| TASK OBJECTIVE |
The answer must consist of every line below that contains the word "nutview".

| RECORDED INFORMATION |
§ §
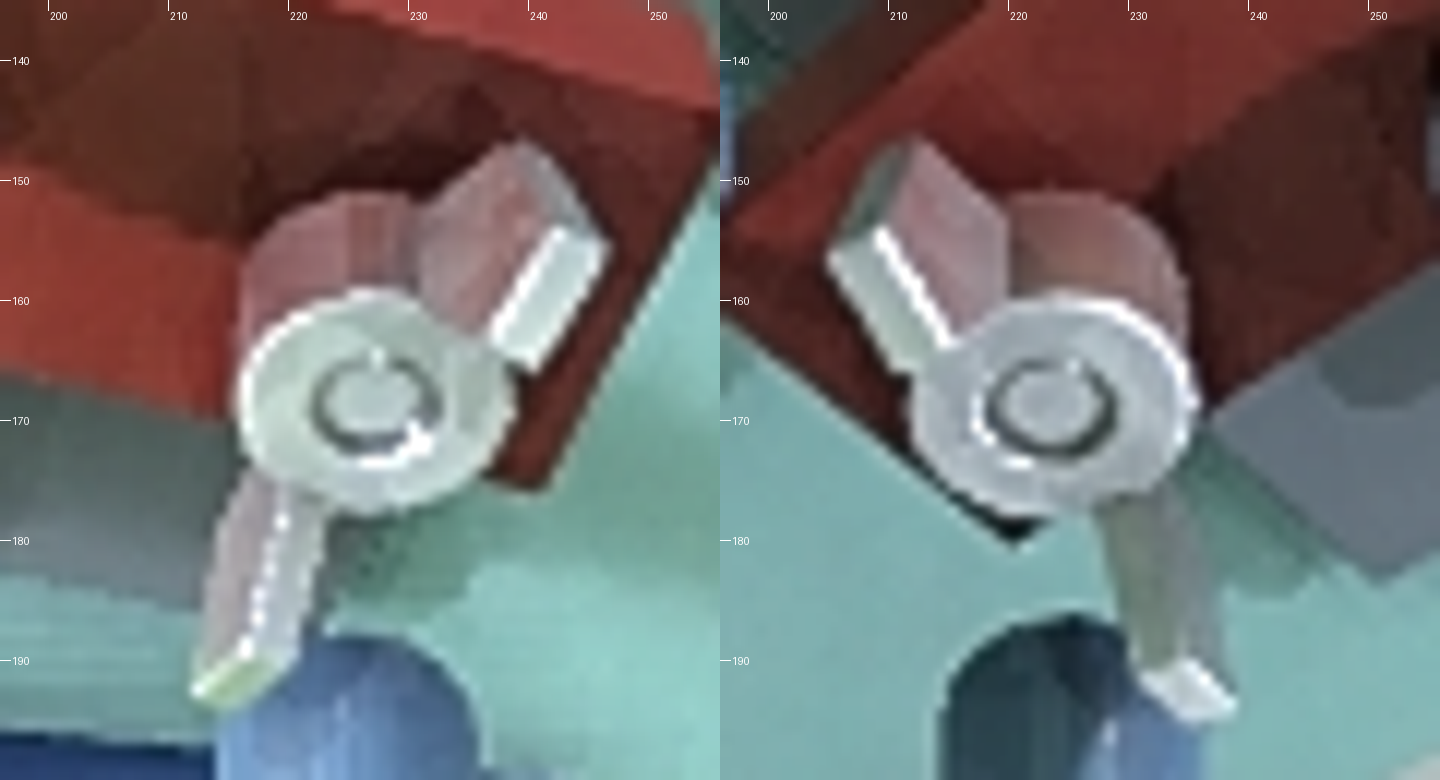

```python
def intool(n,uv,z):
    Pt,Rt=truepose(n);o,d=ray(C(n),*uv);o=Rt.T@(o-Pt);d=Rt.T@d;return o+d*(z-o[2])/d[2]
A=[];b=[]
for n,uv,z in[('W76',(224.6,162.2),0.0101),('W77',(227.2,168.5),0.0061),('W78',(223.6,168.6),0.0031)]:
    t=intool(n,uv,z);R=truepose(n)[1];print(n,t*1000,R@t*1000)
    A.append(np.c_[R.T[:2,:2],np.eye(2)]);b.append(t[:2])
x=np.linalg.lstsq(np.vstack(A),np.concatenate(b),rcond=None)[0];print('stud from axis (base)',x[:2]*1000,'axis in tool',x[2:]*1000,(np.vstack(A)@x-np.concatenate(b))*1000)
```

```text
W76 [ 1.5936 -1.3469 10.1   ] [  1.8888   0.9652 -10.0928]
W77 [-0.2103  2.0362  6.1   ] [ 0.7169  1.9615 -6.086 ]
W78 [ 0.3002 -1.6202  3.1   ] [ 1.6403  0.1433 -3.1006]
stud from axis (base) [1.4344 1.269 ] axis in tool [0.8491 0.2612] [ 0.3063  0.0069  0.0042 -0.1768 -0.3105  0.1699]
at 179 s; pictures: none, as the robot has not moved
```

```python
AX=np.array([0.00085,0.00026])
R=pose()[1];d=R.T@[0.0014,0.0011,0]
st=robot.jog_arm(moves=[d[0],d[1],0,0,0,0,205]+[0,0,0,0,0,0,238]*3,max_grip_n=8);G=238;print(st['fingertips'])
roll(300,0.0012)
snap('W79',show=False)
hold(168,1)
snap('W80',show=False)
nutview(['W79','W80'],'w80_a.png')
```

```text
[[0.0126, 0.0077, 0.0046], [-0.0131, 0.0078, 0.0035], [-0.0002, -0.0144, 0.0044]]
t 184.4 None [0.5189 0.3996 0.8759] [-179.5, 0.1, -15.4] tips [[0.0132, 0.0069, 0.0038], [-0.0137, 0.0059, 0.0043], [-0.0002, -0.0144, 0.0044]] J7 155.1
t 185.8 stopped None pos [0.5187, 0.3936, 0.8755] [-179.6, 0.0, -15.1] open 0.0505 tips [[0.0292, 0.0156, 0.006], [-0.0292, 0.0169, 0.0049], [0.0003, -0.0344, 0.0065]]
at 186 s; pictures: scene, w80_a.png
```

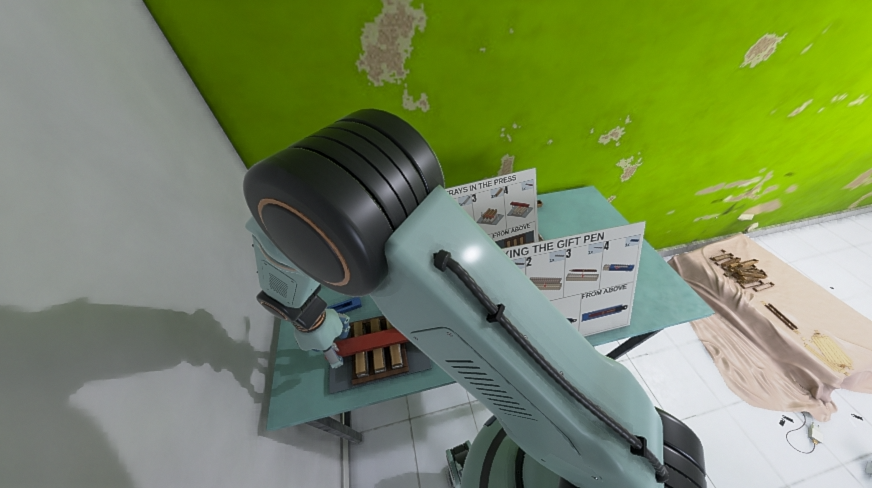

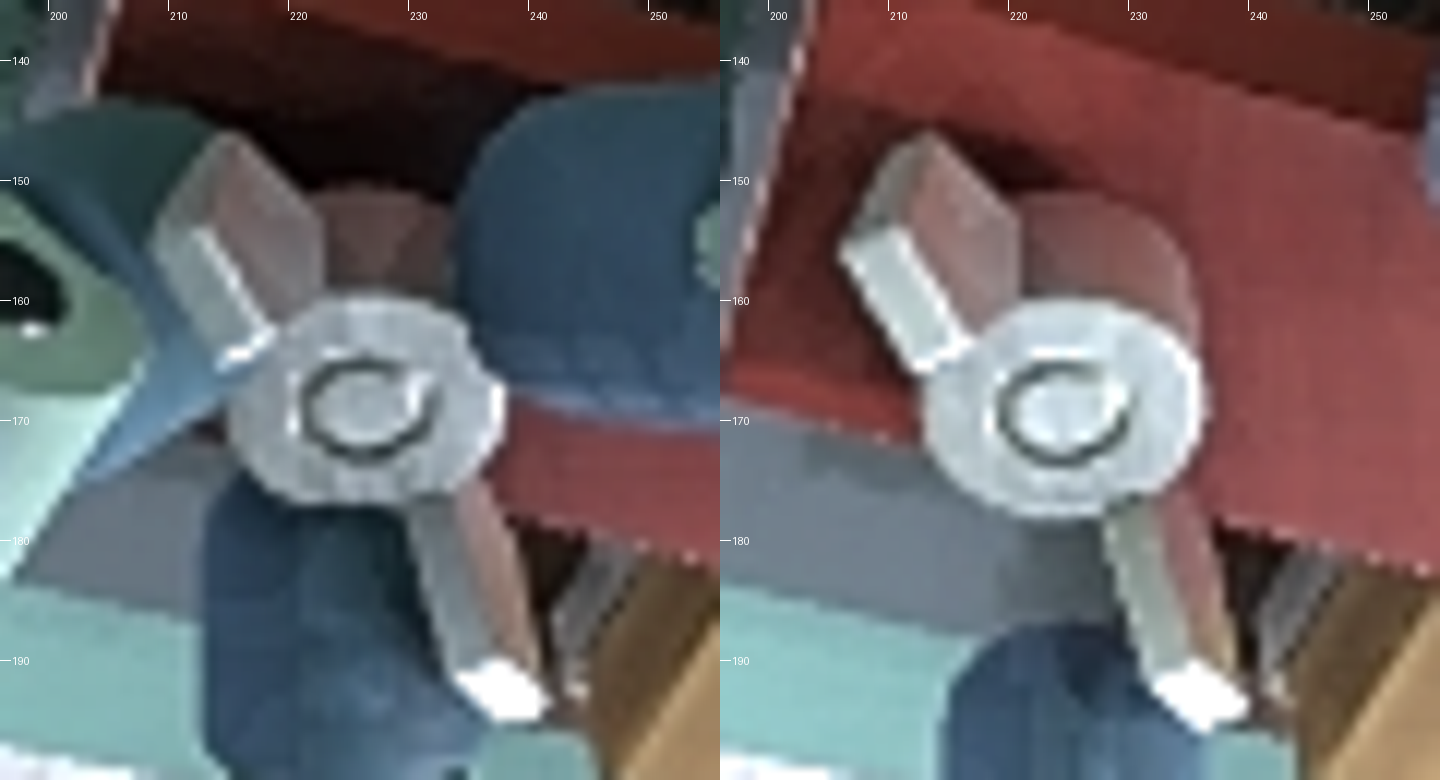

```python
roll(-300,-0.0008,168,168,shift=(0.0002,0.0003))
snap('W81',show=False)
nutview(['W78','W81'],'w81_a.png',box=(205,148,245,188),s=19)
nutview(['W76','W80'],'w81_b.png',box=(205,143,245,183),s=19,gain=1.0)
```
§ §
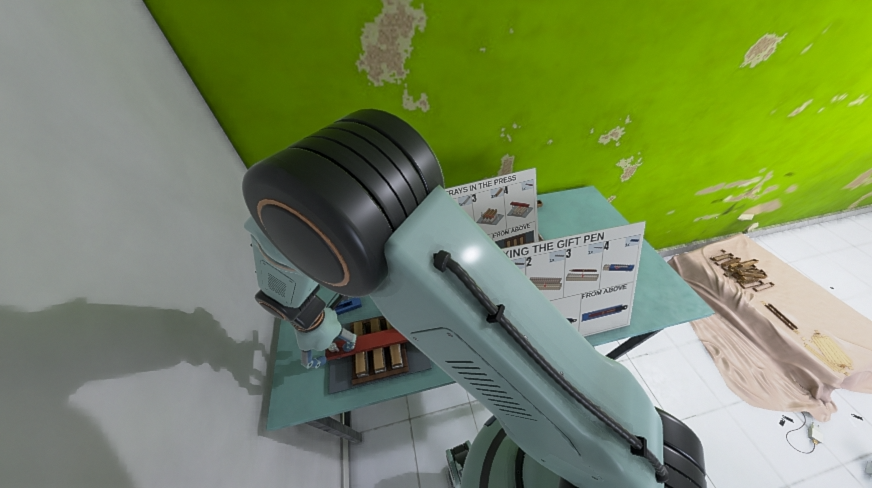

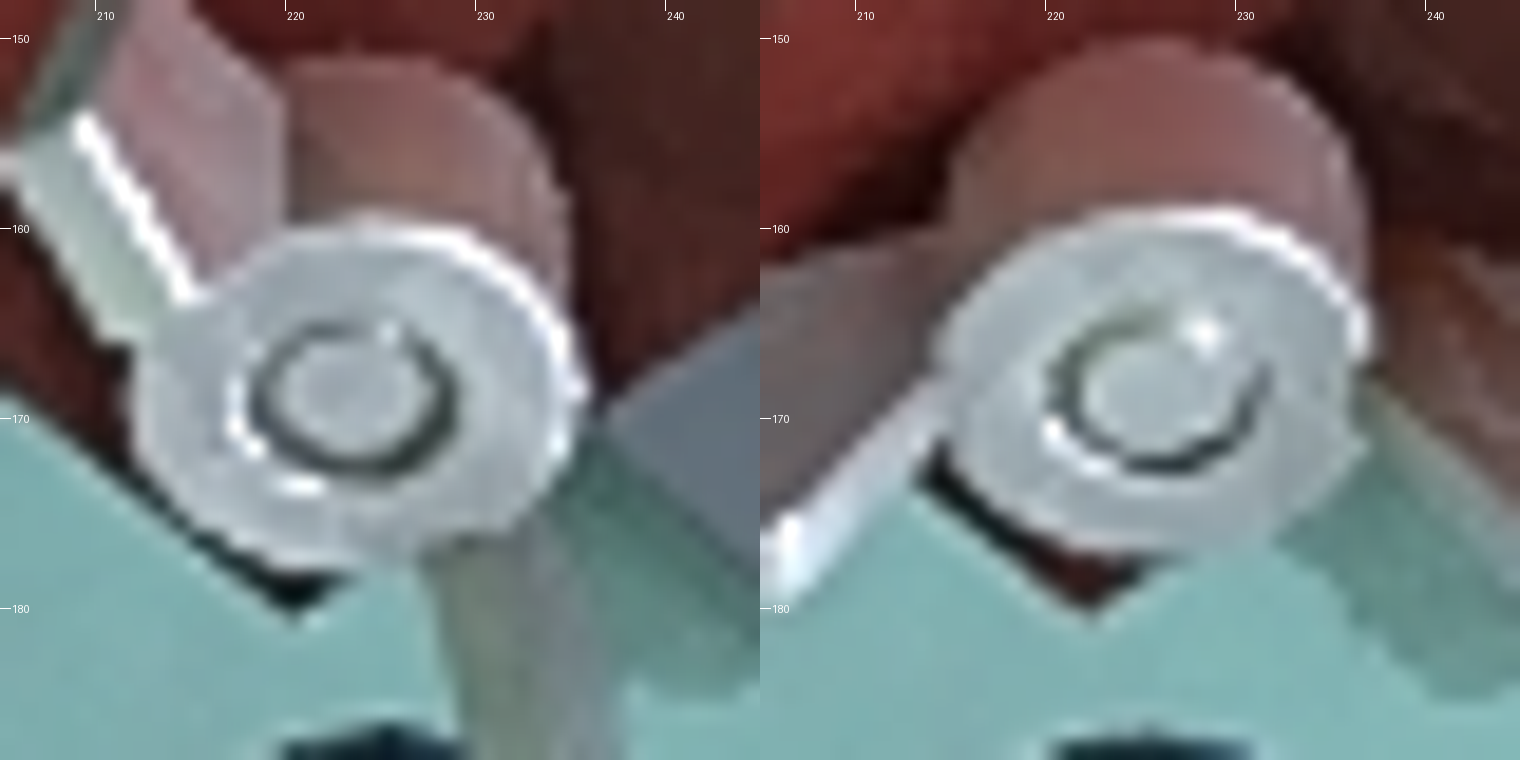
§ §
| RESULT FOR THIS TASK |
nutview(['W79','W80'],'w80_a.png')
nutview(['W78','W81'],'w81_a.png',box=(205,148,245,188),s=19)
nutview(['W76','W80'],'w81_b.png',box=(205,143,245,183),s=19,gain=1.0)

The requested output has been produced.